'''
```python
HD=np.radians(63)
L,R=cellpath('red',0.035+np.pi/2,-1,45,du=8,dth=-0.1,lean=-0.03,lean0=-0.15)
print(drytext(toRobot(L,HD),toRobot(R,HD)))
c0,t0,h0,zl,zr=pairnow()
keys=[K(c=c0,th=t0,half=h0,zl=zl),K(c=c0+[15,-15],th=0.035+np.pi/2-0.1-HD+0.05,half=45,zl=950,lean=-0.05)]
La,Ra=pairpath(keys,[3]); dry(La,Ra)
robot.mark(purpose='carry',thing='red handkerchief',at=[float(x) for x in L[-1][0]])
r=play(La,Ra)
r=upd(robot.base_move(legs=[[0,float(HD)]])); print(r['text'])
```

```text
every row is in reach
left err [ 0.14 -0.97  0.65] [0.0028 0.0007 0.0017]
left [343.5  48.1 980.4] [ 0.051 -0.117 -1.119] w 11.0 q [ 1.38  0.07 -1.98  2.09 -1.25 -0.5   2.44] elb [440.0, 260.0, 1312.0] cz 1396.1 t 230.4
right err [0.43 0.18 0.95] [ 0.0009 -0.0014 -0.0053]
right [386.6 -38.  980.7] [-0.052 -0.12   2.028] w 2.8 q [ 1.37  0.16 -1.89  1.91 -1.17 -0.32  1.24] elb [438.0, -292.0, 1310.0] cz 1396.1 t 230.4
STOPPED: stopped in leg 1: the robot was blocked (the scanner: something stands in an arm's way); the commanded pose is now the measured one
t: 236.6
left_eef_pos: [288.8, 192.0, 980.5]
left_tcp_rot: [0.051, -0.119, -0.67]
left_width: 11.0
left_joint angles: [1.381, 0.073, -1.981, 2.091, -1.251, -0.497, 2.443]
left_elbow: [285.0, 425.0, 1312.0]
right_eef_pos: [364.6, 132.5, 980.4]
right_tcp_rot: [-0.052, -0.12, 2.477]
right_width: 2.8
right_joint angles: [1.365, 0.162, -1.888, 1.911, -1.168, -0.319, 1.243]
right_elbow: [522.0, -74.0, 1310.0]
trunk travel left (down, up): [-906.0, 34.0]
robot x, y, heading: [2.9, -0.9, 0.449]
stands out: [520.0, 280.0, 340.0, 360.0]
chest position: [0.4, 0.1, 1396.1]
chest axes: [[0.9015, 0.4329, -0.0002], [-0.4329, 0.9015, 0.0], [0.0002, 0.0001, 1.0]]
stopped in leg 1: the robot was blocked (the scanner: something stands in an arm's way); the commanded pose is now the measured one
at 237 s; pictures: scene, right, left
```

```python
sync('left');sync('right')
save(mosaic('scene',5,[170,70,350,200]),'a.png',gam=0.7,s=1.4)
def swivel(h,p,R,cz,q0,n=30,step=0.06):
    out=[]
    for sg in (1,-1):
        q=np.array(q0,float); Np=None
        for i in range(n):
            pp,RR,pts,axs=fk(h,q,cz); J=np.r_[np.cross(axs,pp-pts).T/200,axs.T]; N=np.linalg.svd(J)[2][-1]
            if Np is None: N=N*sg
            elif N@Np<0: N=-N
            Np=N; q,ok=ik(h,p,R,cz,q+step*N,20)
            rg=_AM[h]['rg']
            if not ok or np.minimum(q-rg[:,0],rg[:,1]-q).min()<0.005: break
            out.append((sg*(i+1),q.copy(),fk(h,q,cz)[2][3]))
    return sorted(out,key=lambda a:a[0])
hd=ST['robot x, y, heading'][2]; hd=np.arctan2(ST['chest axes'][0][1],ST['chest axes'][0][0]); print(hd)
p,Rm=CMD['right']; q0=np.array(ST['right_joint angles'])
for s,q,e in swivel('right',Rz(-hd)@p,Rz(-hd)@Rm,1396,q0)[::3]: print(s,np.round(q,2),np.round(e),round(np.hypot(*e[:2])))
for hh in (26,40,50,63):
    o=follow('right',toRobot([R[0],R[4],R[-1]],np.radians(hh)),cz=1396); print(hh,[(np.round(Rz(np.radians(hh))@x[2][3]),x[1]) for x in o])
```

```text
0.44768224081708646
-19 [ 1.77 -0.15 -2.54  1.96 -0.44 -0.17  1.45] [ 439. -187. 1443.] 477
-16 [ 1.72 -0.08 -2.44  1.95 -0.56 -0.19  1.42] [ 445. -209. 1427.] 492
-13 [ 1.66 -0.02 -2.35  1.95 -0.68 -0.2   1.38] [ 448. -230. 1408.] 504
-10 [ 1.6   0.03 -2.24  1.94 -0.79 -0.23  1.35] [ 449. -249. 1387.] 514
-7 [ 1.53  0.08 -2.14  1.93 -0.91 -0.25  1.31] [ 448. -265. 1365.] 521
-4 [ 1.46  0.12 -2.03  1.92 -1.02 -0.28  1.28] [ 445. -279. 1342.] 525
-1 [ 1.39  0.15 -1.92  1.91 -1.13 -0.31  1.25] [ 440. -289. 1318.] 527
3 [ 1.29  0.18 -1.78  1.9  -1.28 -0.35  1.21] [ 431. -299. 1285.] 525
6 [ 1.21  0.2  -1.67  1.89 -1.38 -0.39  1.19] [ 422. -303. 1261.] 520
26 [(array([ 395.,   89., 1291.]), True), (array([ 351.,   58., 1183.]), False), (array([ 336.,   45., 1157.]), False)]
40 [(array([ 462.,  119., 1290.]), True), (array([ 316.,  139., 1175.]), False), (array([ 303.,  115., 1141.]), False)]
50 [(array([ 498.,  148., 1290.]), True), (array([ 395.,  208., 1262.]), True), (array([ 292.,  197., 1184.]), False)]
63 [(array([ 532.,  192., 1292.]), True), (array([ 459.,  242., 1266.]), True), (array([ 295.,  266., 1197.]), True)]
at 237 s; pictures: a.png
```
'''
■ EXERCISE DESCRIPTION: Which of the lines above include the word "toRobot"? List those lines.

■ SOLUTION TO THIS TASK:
print(drytext(toRobot(L,HD),toRobot(R,HD)))
    o=follow('right',toRobot([R[0],R[4],R[-1]],np.radians(hh)),cz=1396); print(hh,[(np.round(Rz(np.radians(hh))@x[2][3]),x[1]) for x in o])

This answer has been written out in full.